Behavioral characteristics of steel shear panels with different materials and slenderness ratios

In the present study, the effect of material properties and slenderness ratios on the nonlinear behavior characteristics and energy dissipation behavior of steel plates (including stainless steel, mild structural steel and low yield point steel) under shear loading is studied using FEM. First, the steel shear plates with respect to their slenderness ratio and nonlinear behavior are qualitatively and quantitatively classified into very slender, slender, moderate, stocky and very stocky. To quantitatively determine the slenderness classes for each steel materials, modified theoretical relationships are presented separately using statistical analyses of the obtained results for various steel plates.

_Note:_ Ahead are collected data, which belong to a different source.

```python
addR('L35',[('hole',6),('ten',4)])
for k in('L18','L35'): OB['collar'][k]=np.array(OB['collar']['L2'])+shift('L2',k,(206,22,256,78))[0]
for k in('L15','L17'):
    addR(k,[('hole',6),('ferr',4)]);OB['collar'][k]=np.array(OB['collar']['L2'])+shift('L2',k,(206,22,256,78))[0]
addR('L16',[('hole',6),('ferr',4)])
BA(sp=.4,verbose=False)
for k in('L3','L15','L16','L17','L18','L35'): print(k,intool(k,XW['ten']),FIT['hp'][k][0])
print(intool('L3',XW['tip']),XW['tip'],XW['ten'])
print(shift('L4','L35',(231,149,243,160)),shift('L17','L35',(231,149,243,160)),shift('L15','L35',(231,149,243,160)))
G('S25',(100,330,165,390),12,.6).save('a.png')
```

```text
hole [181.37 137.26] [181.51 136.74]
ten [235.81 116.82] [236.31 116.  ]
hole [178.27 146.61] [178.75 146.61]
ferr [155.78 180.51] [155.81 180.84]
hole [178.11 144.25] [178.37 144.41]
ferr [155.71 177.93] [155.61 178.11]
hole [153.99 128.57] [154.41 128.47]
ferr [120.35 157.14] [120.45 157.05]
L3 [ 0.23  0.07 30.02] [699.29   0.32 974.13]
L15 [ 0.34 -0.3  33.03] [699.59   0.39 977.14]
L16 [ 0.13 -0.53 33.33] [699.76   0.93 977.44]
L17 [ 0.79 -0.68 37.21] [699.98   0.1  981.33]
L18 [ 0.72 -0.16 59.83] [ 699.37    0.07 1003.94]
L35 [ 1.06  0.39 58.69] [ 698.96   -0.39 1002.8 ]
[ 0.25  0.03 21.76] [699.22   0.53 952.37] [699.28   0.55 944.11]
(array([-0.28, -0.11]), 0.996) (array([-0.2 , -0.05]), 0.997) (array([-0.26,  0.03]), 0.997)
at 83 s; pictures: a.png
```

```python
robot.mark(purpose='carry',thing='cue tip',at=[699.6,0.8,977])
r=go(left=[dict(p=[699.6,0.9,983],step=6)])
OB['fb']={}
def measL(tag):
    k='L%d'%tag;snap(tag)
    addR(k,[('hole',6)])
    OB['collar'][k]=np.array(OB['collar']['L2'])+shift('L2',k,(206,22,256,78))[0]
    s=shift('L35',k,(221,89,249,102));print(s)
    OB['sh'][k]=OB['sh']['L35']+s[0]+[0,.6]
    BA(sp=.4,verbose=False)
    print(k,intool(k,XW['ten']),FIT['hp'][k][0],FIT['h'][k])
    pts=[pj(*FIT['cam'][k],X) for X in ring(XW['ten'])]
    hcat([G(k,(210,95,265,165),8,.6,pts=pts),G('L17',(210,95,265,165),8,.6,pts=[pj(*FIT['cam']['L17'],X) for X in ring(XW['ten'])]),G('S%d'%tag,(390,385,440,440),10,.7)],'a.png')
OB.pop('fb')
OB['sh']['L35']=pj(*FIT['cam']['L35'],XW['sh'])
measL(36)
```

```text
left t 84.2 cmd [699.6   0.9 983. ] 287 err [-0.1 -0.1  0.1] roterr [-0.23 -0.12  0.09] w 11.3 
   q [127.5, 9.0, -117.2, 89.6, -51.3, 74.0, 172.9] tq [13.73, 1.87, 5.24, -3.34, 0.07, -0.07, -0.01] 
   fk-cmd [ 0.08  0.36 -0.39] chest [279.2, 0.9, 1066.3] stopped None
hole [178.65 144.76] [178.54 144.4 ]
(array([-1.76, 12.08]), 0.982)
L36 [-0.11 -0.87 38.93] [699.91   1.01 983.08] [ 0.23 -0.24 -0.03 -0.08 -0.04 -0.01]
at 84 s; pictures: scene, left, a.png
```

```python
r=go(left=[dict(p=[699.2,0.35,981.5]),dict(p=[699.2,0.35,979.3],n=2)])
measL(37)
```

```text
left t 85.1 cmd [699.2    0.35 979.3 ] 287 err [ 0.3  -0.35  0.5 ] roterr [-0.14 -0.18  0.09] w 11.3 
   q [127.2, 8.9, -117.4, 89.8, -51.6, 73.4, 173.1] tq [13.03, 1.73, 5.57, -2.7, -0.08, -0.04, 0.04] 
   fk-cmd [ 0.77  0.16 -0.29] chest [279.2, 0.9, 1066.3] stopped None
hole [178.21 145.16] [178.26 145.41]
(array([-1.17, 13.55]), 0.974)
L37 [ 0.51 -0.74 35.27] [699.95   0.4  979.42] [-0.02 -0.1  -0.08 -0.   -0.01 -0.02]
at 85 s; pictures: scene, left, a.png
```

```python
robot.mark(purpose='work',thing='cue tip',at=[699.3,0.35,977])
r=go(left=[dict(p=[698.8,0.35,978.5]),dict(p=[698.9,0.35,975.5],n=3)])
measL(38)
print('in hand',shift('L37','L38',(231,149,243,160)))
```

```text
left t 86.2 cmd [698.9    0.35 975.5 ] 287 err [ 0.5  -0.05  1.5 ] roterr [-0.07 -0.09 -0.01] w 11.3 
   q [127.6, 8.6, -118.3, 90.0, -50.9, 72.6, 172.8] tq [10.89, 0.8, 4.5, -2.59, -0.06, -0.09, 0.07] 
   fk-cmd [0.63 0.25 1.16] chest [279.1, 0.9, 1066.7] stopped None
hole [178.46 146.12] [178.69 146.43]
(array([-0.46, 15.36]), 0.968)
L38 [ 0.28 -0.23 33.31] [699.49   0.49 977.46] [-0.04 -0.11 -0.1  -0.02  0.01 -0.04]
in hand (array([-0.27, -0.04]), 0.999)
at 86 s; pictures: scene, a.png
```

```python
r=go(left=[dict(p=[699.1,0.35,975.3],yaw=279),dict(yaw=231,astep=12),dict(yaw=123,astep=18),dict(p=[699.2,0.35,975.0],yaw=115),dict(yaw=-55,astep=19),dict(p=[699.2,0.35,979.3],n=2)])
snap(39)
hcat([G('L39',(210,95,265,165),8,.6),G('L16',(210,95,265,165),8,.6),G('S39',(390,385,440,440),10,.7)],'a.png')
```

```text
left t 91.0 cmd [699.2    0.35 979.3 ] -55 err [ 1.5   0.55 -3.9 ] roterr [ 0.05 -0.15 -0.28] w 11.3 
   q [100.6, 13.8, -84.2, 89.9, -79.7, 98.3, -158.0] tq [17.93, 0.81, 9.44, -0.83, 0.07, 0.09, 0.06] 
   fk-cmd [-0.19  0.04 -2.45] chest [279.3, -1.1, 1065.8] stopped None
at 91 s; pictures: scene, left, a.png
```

Also, new relationships for assessment of inelastic (moderate plates) and plastic (stocky plates) buckling loads are proposed, that can estimate buckling loads for moderate and stocky plates more accurately compared to the available theoretical relationships in AASHTO. In general, with increasing slenderness ratio, the capability of steel plates for energy dissipation, due to the occurrence of buckling and the resulted pinching in the hysteresis loops, is gradually decreased. In the case of very stocky plates, the capability of plates for energy dissipation is only dependent on the material yield stress, while in the class of slender, moderate and stocky plates, it is dependent to both of the slenderness ratio and material yield stress. In the case of very slender steel plates, the capability of different steel plates for energy dissipation, disregarding the material yield stress and the plate slenderness ratio, seems to be similar, less or more, for various steel materials.